The growth pharma model
As discussed earlier, Allergan (AGN) has adopted its new industry model, “growth pharma,” based on identifying five characteristics that will make the company grow faster and differentiate it from its peers, the big pharma companies.
Strong top line growth
Allergan reported revenue of $3.8 billion in 1Q16, a 48% rise over 1Q15. The company has leading global brands in its product portfolio, including Botox, Namenda, and Restasis.
The company has acquired and divested many businesses, and it now has a sustainable revenue model with top line revenue growth each quarter. These acquisitions and divestitures have helped the company to increase its product portfolio as well as its geographical reach.
Allergan is focused on developing innovative products for unmet medical needs. It wants to achieve and maintain the top position through new and existing products in selected therapeutic areas.
Allergan has a simplified manufacturing network, a well-established sales and marketing network, and products that yield high-profit margins.
Open science research and development
Allergan has a strong pipeline of products under development, and the company’s research and development team is focused on developing innovative products that can provide growth as well as leadership positions for its drugs.
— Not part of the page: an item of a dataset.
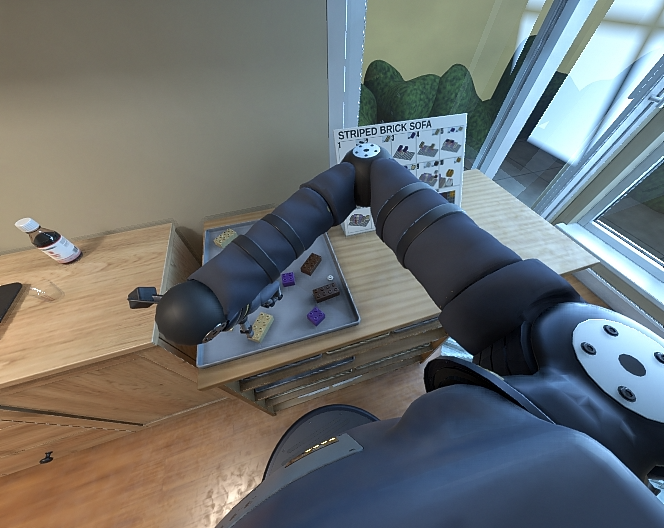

Allergan contends that it has a clear understanding of the diseases in the therapeutic areas it deals with, making it highly service-oriented to its customers.
Investors can consider ETFs such as the VanEck Vectors Healthcare ETF (PPH), which holds ~5.1% of its total assets in Allergan, or the Health Care Select Sector SPDR ETF (XLV), which holds ~3.4% of its total assets in Allergan, in order to divest their risk.